After Mohammed and Ali they speak of Moses, Abraham, and Jesus as "Prophets," but of Moses as a lawgiver, and of Jesus as aught else but a healer, they seem quite ignorant.

And so they pass away, generation after generation, ignorant of the Fatherhood of God and the brotherhood of man, of the love to God and man which is alone the fulfilling of the law, and of the light which He, who is the resurrection and the life, has shed upon the destiny of the human spirit.

Generally I find them quite willing to talk on these subjects; but one man said contemptuously, "What has a Kafir to do with God?" The women know nothing, and, except among the sons of the leading Khans, there is no instruction in the Koran given to the children. If I have interpreted their views correctly they must be among the most ignorant of the races bound by the faith of Islam.

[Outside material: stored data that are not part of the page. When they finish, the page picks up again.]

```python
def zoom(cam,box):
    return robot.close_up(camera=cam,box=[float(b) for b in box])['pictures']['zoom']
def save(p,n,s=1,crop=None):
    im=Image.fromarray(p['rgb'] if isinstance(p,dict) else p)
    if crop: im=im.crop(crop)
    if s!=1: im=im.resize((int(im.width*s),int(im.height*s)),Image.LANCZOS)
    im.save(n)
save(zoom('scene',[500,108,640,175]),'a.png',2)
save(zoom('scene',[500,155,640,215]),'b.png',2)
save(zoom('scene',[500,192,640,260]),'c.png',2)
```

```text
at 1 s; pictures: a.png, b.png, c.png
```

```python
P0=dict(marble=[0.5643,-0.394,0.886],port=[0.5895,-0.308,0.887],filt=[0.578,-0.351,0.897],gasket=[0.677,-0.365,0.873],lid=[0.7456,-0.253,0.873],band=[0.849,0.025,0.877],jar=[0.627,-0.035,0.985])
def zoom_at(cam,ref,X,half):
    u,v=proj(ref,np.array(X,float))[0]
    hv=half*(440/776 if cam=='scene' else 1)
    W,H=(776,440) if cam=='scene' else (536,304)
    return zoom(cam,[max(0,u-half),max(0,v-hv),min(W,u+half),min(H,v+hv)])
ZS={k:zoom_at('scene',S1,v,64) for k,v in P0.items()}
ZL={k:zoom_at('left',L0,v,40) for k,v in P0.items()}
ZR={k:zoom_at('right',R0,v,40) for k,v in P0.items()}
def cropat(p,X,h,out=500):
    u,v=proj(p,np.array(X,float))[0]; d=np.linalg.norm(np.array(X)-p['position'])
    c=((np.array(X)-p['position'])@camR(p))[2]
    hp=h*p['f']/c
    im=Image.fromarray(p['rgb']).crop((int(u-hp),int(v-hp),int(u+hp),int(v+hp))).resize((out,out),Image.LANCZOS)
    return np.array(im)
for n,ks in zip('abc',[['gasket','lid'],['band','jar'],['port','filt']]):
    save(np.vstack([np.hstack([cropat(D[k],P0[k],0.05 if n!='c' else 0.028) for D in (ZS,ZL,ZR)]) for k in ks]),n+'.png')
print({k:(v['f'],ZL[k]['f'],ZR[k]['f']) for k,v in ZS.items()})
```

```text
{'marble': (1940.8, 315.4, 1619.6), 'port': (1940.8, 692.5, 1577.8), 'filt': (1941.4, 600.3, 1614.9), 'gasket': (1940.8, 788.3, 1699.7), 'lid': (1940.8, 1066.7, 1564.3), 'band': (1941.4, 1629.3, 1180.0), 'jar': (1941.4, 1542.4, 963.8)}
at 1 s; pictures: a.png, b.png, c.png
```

Khuramabad, August 6.—Leaving the camp on Parwez, and skirting the gravelly slopes on the north side of its ridge, a sudden dip over the crest took us among great cliffs of conglomerate, with steep gravelly slopes below, much covered with oaks growing out of scorched soil. Grooves, slides, broken ledges, and shelving faces of rock have to be descended. One part is awfully bad, and every available man and some passing Bakhtiaris (who wanted to be paid in advance for their services) went back to help the animals. The charvadars shouted and yelled, and the horses and some of the mules were taken by their heads and tails, but though nearly every man had a fall, horses, asses, mules, and a sheep which follows Hakīm got over that part safely. It was a fine sight, thirty animals coming down, what looked from below, a precipice, led by Hadji leading Cock o' the Walk, shaking his tasselled head, and as full of pride and fire as usual, and the mules looking wisely, choosing their way, and leaping dexterously upon and among the rocks. It is not a route for laden animals, but personally, as I had two men to help me, I did not find it so risky or severe as the descent of the Gokun Pass.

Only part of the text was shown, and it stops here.